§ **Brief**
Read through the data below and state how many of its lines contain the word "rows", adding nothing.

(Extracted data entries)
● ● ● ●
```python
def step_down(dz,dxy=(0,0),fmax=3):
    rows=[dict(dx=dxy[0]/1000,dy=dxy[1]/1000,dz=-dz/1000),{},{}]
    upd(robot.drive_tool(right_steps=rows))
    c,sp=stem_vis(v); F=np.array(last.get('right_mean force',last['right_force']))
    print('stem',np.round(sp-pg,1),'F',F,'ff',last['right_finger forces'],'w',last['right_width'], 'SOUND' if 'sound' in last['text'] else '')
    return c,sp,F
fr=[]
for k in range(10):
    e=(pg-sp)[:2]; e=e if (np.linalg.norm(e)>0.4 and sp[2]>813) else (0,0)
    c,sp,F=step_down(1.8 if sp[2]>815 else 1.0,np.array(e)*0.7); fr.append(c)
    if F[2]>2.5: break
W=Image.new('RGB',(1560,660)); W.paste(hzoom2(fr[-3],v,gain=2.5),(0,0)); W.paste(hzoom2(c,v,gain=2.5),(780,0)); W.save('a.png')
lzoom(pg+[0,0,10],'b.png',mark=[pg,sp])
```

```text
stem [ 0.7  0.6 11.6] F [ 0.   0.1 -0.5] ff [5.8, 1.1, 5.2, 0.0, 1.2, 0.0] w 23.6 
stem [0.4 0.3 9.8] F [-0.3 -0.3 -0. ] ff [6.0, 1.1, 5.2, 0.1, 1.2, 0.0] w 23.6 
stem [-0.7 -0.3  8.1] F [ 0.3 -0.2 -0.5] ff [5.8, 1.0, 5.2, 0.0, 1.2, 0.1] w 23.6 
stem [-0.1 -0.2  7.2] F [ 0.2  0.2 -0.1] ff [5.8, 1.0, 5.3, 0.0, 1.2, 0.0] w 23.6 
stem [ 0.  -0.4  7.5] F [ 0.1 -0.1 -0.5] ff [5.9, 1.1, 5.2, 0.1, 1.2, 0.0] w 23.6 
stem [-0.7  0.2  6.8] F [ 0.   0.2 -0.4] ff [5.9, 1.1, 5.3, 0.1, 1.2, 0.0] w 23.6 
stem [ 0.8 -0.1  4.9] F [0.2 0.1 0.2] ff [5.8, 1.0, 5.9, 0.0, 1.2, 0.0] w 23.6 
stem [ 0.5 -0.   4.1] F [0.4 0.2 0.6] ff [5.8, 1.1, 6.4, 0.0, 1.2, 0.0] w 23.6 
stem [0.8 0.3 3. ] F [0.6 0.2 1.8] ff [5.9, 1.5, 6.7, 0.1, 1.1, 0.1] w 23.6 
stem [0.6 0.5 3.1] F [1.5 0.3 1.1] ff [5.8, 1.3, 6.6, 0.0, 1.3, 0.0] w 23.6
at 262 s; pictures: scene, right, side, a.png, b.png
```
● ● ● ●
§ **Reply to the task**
2